Antoine Wilson is the author of the novels Panorama City and The Interloper. He’s now published Mouth to Mouth, a new novel that will keep you curiously reading until the last surprising page.

In New York’s JFK International Airport, the unnamed narrator of this ingenious page-turner becomes an accidental listener. He’s on the same delayed flight to Frankfurt as Jeff Cook, a UCLA classmate he hasn’t seen for 20 years. The obviously successful Jeff, in his everything-perfect attire, extends an invitation to join him in the first-class lounge, where he embarks on a troubling story he’s never told anyone. “Running into you was serendipitous,” he comments over their drinks. “You were there at the beginning.” He means, we come to learn, the narrator knew Jeff when he was a thoughtful person with a good heart.
Not long after his college days, Jeff rescued a drowning man. Most would see it as a heroic deed to take pride in, but Jeff recalls the event as a traumatic burden. He needs to meet the man he saved, who turns out to be Francis Arsenault, a wealthy art dealer known for his discerning eye. Jeff devises a chance encounter, following him on the street and into a hotel lobby, but Francis casts a blank look: He doesn’t recognize him. When a job opening is advertised at Francis’s art gallery, Jeff applies and gets it.
We never really know why we do what we do.
Jeff emphasizes this point of thoughtless decision-making with a strenuous need for the narrator to acknowledge it. The insistence hints at something not right, but like other suspicious moments to come — when the narrator questions what he’s hearing — it passes, seeming unimportant. “Stick with me,” Jeff will say in an ominous refrain, avoiding answers.

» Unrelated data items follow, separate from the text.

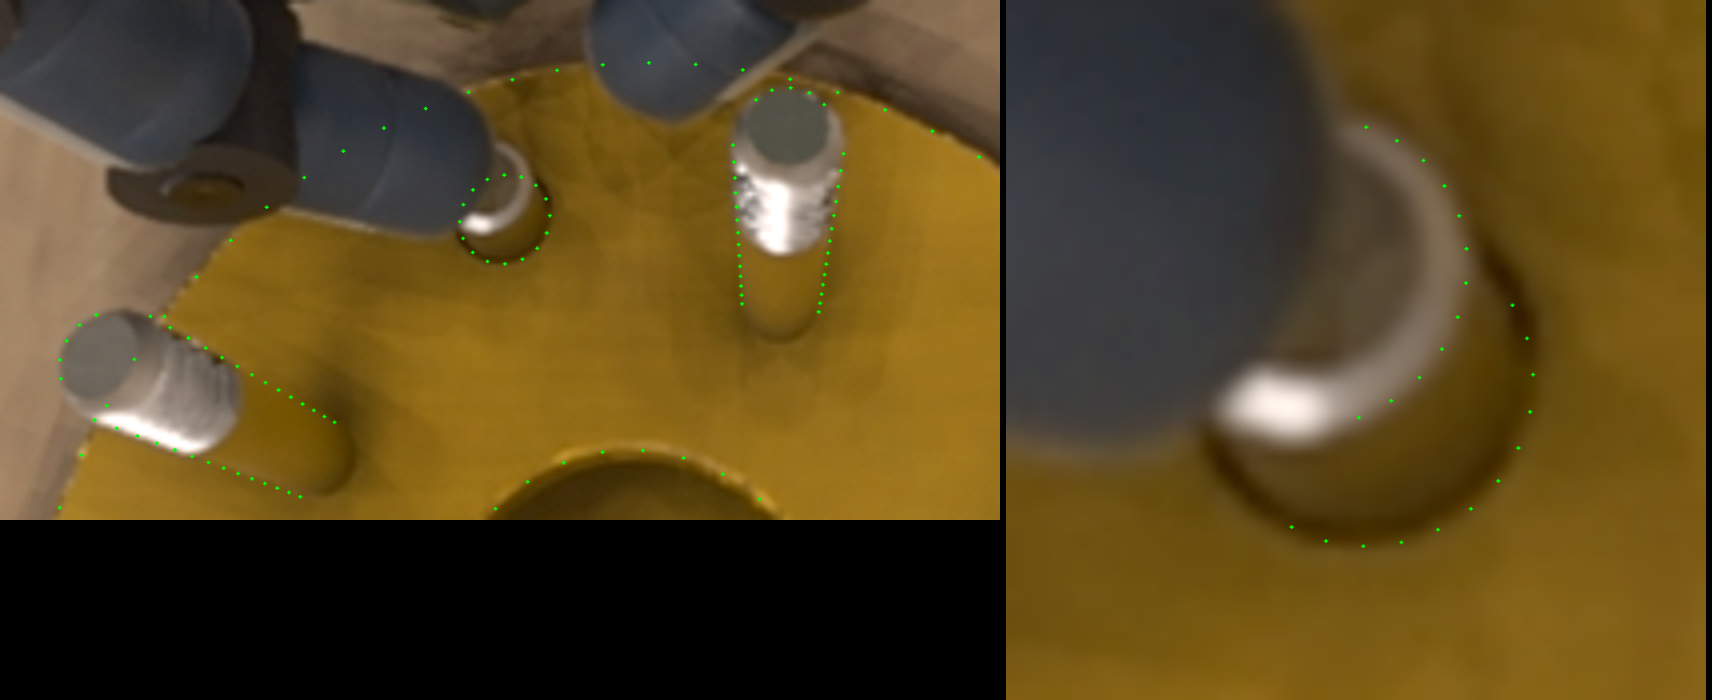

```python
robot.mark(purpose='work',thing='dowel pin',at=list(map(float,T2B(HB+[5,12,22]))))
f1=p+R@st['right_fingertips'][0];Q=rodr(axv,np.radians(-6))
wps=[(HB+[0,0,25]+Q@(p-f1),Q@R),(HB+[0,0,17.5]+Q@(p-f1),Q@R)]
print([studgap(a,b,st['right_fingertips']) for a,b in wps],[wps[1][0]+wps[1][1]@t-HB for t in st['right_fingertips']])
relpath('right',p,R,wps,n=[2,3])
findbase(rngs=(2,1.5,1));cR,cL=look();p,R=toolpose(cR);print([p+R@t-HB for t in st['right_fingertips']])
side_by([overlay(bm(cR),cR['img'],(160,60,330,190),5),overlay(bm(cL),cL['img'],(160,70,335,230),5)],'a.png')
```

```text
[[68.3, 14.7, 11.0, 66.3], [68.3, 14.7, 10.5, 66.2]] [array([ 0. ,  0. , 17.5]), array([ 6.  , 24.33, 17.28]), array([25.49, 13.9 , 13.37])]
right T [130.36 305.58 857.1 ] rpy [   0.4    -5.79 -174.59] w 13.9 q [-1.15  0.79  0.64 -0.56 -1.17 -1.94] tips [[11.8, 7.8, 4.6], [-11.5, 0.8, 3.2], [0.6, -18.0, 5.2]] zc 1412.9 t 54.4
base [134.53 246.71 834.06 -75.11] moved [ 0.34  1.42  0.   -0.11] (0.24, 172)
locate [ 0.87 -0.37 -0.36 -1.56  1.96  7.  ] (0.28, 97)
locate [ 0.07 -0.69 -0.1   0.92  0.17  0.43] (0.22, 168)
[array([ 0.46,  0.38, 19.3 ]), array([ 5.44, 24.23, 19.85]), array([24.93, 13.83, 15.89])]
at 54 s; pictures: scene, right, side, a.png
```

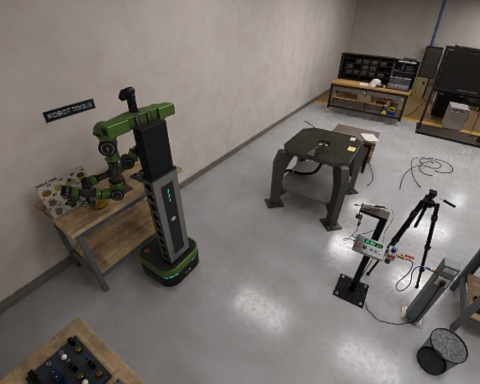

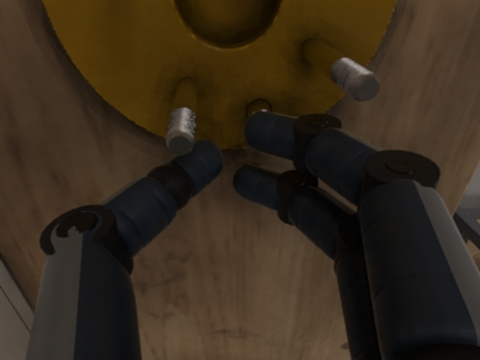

Employed as the new gallery receptionist, Jeff greets visitors and patiently addresses gallery postcards. He bides his time in hopes of catching glimpses of Francis in action. He meets Chloe, Francis’s daughter at a gallery opening, and they become a couple. Francis sees potential in Jeff and introduces him to gallery artists and collectors. He still doesn’t recognize him, but that no longer seems to matter to Jeff as much as knowing how the near-death experience affected Francis. Deeper and deeper Jeff becomes involved in the Francis Arsenault world of art and family. He realizes Francis would be experiencing none of it had he, Jeff Cook, not granted him new life. He tells his listener:
… it was impossible for me to look at anything Francis-related and not feel that I was at least partially responsible for it. …It started to sink in that I’d accomplished something. But what, exactly, remained to be seen.
What’s brilliant about this novel is the uncertainty twined in the story at the airport with the one 20 years before, each playing with a theme of deception and manipulation. There’s the adult Jeff, so elegantly dressed, generous in his appeal, but does he have motive with the narrator? And there’s the much younger Jeff struggling to comprehend what saving a life means. Or was he ambitiously calculating?
Right up to the startling last page, we’re intensely engaged, curious, darkly unsettled, and, like the narrator, waiting to find out how Jeff Cook’s story will end. It’s masterful storytelling.
Mouth to Mouth by Antoine Wilson is published by Avid Reader Press, an imprint of Simon and Schuster. A version of this review aired on NPR member station WOSU 89.7 FM, broadcasting throughout central Ohio.